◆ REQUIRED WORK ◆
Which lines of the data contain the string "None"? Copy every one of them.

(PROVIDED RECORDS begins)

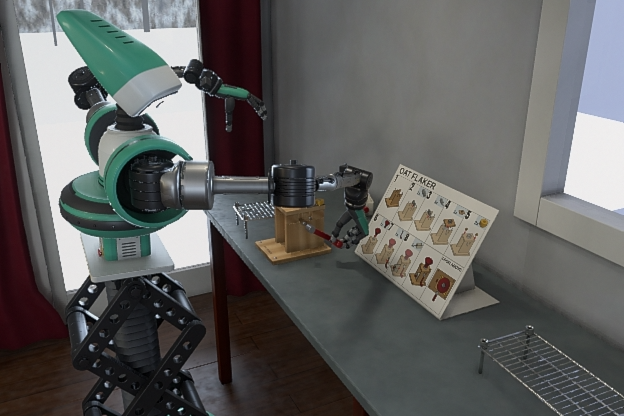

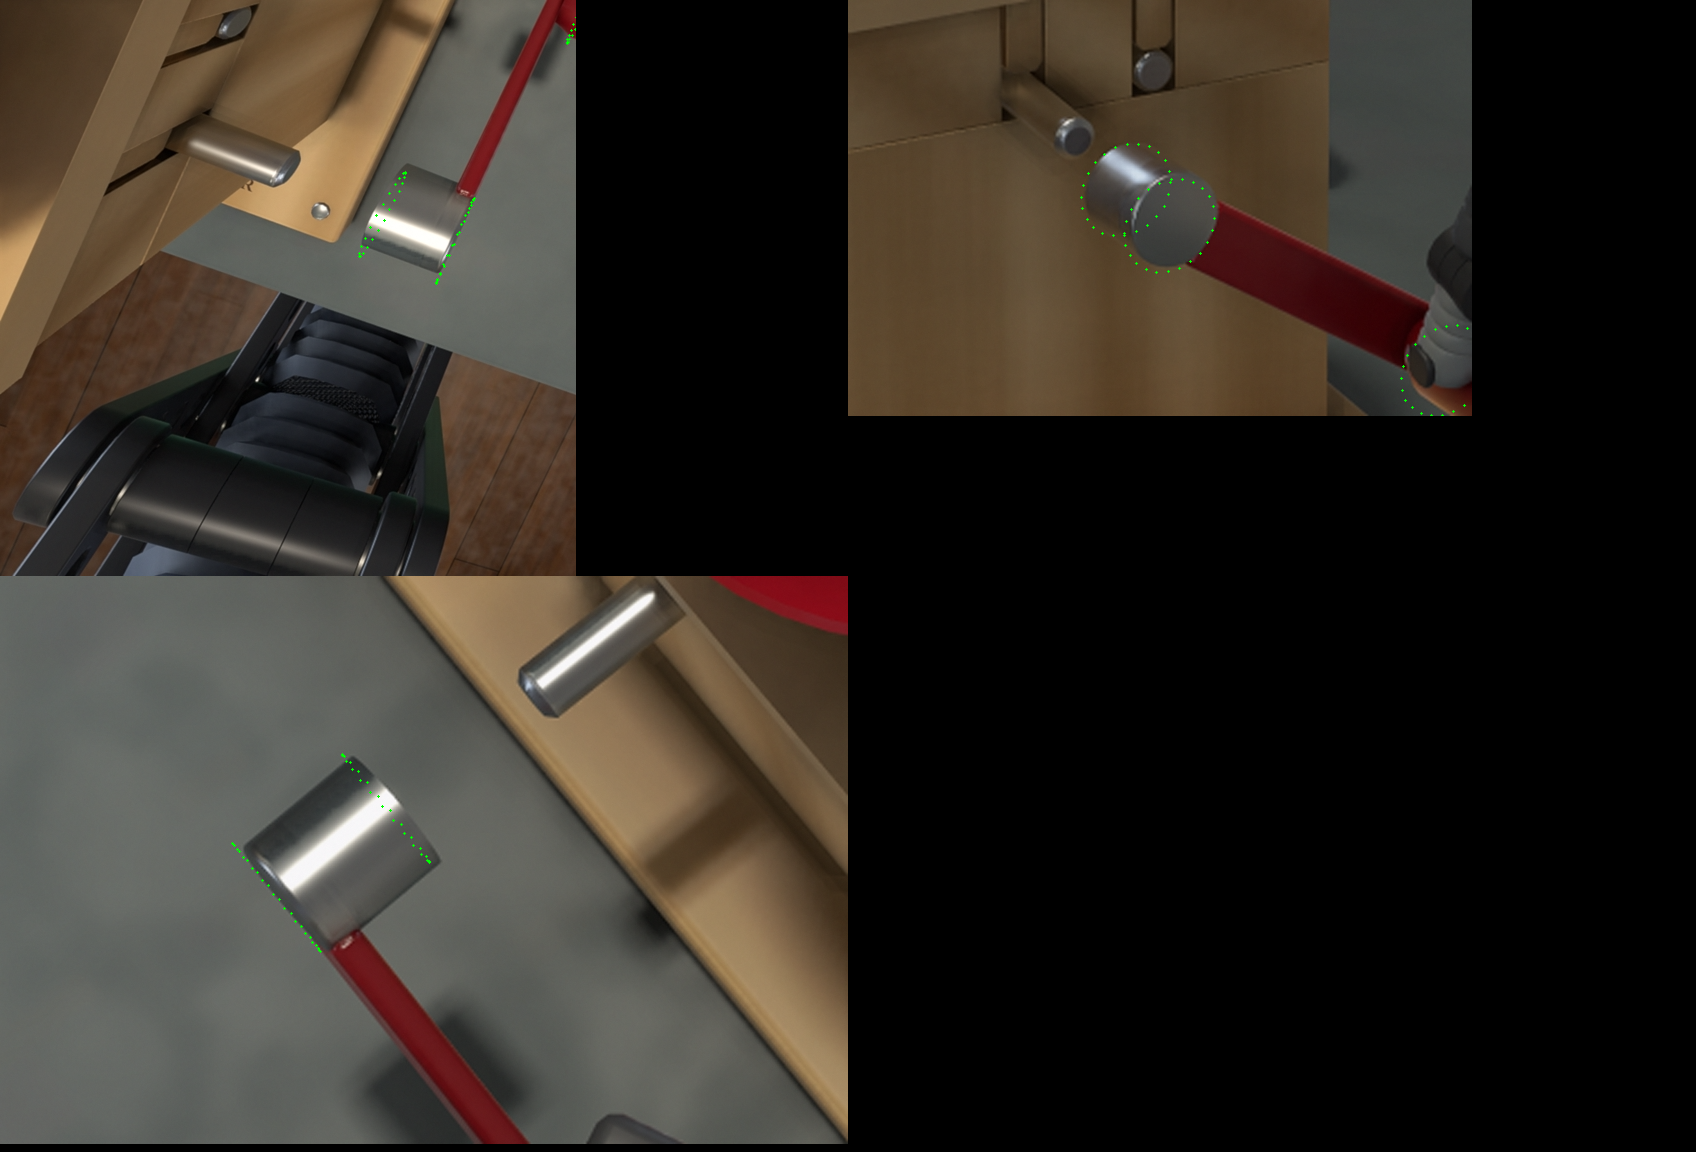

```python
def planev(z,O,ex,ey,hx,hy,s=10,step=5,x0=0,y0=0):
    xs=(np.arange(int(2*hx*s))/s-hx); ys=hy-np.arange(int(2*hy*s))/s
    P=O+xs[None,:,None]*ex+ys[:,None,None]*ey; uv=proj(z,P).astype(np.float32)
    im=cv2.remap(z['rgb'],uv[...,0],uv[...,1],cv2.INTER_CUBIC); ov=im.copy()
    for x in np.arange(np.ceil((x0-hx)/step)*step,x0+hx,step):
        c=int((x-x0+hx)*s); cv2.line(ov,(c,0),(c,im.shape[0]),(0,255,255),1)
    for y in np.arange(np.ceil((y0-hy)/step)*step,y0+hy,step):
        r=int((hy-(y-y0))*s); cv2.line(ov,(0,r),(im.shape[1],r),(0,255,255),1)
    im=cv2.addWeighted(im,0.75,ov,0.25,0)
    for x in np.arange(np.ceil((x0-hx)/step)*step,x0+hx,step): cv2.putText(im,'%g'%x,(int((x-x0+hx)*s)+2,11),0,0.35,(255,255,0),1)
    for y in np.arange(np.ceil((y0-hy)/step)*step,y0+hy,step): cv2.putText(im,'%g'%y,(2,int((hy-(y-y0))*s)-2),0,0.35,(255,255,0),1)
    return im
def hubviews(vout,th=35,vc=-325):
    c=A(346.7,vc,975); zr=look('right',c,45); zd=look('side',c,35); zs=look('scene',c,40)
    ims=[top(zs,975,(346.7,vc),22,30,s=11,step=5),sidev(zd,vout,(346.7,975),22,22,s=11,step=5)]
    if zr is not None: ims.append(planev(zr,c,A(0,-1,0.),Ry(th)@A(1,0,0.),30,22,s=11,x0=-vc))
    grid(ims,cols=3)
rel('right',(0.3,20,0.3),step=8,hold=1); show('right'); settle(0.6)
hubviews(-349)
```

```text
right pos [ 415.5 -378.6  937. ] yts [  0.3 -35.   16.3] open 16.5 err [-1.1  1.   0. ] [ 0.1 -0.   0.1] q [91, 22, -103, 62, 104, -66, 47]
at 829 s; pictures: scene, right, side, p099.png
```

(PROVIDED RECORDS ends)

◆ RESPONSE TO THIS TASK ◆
    P=O+xs[None,:,None]*ex+ys[:,None,None]*ey; uv=proj(z,P).astype(np.float32)
    if zr is not None: ims.append(planev(zr,c,A(0,-1,0.),Ry(th)@A(1,0,0.),30,22,s=11,x0=-vc))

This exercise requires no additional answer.